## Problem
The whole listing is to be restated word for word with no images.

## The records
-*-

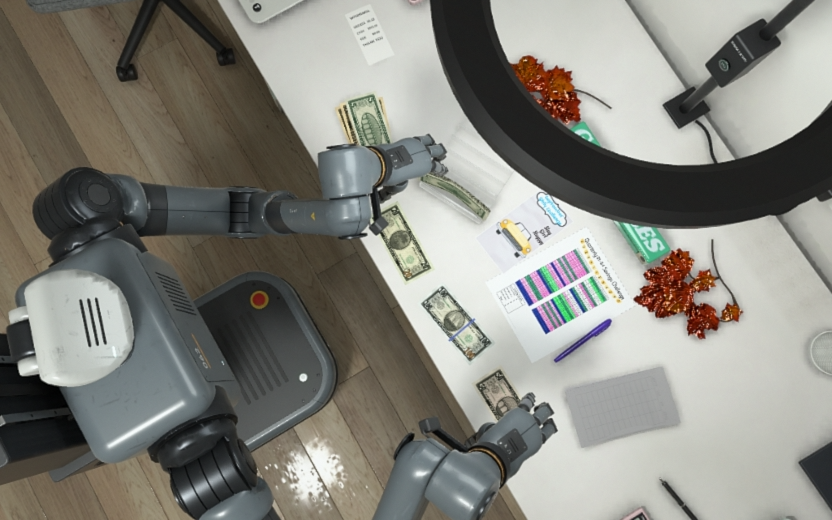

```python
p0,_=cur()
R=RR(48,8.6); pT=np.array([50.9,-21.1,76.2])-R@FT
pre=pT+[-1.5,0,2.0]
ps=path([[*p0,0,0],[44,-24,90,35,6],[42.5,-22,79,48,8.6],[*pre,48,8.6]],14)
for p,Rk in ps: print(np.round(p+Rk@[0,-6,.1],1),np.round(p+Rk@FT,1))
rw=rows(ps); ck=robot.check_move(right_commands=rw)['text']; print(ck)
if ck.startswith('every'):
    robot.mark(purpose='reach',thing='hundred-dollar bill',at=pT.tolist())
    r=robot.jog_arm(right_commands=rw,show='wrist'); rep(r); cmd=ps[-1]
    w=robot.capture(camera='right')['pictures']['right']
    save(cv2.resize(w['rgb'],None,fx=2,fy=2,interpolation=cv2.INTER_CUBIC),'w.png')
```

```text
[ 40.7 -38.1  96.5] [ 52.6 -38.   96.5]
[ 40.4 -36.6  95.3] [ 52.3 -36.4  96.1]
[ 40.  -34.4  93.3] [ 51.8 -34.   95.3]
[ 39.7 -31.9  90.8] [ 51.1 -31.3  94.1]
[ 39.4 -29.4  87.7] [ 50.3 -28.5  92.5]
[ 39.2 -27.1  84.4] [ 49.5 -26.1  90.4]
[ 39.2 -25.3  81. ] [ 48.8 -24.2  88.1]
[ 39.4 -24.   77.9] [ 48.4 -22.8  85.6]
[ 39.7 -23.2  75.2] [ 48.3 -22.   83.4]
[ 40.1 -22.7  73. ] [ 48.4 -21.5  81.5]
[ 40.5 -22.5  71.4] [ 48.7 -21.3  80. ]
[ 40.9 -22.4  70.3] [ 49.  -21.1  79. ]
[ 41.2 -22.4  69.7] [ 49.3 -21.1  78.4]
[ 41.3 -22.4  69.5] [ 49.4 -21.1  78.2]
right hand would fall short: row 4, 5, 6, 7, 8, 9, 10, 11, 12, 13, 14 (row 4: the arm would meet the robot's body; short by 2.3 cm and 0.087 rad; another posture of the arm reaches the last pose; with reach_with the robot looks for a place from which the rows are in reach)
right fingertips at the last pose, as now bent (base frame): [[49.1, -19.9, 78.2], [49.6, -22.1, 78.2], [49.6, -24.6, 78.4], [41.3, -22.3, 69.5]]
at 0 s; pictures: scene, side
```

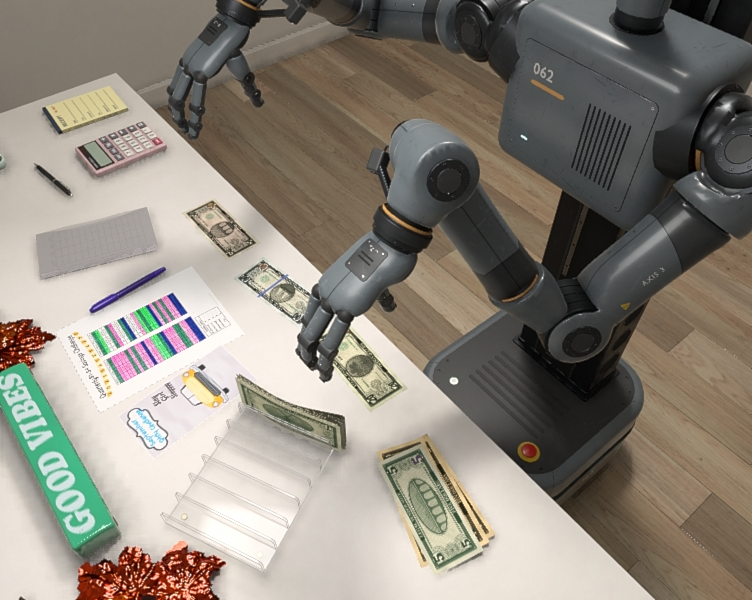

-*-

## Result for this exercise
```python
p0,_=cur()
R=RR(48,8.6); pT=np.array([50.9,-21.1,76.2])-R@FT
pre=pT+[-1.5,0,2.0]
ps=path([[*p0,0,0],[44,-24,90,35,6],[42.5,-22,79,48,8.6],[*pre,48,8.6]],14)
for p,Rk in ps: print(np.round(p+Rk@[0,-6,.1],1),np.round(p+Rk@FT,1))
rw=rows(ps); ck=robot.check_move(right_commands=rw)['text']; print(ck)
if ck.startswith('every'):
    robot.mark(purpose='reach',thing='hundred-dollar bill',at=pT.tolist())
    r=robot.jog_arm(right_commands=rw,show='wrist'); rep(r); cmd=ps[-1]
    w=robot.capture(camera='right')['pictures']['right']
    save(cv2.resize(w['rgb'],None,fx=2,fy=2,interpolation=cv2.INTER_CUBIC),'w.png')
```

```text
[ 40.7 -38.1  96.5] [ 52.6 -38.   96.5]
[ 40.4 -36.6  95.3] [ 52.3 -36.4  96.1]
[ 40.  -34.4  93.3] [ 51.8 -34.   95.3]
[ 39.7 -31.9  90.8] [ 51.1 -31.3  94.1]
[ 39.4 -29.4  87.7] [ 50.3 -28.5  92.5]
[ 39.2 -27.1  84.4] [ 49.5 -26.1  90.4]
[ 39.2 -25.3  81. ] [ 48.8 -24.2  88.1]
[ 39.4 -24.   77.9] [ 48.4 -22.8  85.6]
[ 39.7 -23.2  75.2] [ 48.3 -22.   83.4]
[ 40.1 -22.7  73. ] [ 48.4 -21.5  81.5]
[ 40.5 -22.5  71.4] [ 48.7 -21.3  80. ]
[ 40.9 -22.4  70.3] [ 49.  -21.1  79. ]
[ 41.2 -22.4  69.7] [ 49.3 -21.1  78.4]
[ 41.3 -22.4  69.5] [ 49.4 -21.1  78.2]
right hand would fall short: row 4, 5, 6, 7, 8, 9, 10, 11, 12, 13, 14 (row 4: the arm would meet the robot's body; short by 2.3 cm and 0.087 rad; another posture of the arm reaches the last pose; with reach_with the robot looks for a place from which the rows are in reach)
right fingertips at the last pose, as now bent (base frame): [[49.1, -19.9, 78.2], [49.6, -22.1, 78.2], [49.6, -24.6, 78.4], [41.3, -22.3, 69.5]]
at 0 s; pictures: scene, side
```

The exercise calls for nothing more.